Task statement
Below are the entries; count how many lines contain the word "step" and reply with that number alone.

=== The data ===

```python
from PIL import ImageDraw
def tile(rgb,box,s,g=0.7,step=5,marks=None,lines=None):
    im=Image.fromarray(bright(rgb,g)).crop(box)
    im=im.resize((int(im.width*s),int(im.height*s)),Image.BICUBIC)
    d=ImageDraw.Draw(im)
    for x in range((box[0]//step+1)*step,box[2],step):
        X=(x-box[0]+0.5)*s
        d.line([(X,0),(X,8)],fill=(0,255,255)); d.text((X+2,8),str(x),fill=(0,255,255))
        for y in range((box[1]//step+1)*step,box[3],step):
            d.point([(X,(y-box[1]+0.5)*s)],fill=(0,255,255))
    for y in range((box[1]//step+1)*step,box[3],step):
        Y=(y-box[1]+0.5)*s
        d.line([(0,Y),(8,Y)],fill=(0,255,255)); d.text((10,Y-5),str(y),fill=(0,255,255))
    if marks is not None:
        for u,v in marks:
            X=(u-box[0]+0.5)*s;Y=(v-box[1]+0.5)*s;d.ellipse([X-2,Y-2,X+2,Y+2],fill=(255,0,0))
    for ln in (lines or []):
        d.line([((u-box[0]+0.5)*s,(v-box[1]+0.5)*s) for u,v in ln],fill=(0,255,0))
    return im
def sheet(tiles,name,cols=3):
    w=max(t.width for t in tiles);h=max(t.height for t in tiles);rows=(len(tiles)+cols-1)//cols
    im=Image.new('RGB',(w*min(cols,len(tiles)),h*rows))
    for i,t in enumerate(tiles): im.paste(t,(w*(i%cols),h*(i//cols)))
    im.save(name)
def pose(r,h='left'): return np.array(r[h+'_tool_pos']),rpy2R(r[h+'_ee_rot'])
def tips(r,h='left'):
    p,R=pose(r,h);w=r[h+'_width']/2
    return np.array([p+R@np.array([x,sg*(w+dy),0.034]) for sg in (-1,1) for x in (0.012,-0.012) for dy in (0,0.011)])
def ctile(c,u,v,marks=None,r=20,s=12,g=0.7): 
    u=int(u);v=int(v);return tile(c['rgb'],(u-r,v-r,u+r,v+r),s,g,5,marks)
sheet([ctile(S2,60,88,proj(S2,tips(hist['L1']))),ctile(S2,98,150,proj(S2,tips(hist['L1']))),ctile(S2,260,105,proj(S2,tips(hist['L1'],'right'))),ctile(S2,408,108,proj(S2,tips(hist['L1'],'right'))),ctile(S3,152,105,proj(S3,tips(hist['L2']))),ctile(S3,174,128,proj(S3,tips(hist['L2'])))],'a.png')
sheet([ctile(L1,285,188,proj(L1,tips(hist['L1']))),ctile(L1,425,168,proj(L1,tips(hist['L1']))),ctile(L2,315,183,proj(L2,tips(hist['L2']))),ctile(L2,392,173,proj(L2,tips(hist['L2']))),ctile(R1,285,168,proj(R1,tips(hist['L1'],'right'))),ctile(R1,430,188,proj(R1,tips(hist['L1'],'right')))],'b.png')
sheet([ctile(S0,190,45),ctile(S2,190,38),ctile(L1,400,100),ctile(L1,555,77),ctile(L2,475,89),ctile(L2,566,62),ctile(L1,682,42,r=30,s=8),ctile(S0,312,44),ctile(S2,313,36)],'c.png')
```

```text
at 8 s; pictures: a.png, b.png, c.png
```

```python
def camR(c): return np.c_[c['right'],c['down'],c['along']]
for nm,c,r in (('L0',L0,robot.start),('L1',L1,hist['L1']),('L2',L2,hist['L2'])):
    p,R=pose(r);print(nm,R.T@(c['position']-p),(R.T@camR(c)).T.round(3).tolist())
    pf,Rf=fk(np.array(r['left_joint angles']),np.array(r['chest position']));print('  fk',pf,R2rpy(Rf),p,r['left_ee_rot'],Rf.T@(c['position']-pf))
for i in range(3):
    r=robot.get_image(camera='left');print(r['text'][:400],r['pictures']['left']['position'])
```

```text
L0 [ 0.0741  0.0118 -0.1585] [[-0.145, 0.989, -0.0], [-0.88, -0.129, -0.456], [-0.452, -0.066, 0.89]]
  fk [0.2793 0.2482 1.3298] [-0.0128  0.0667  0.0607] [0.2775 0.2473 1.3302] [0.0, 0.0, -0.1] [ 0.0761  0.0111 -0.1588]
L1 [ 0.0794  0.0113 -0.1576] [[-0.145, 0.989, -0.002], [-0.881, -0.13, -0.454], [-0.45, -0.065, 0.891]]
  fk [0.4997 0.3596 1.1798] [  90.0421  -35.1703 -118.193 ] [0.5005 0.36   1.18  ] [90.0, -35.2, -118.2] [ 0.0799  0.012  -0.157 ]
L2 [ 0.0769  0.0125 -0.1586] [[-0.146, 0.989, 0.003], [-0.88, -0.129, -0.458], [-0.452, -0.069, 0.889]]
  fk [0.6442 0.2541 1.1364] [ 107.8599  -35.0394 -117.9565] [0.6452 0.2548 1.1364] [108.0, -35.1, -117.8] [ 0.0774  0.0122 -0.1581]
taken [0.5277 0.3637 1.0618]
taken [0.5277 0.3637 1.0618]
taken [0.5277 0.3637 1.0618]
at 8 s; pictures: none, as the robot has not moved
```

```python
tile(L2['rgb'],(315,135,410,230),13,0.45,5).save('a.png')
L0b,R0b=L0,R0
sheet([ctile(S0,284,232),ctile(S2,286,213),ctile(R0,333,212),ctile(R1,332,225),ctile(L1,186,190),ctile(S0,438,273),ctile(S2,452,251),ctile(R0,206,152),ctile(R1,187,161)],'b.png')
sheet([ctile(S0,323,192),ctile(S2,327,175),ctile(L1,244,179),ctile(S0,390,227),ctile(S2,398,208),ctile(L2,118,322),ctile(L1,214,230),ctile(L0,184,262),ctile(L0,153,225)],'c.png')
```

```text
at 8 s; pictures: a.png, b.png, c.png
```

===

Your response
4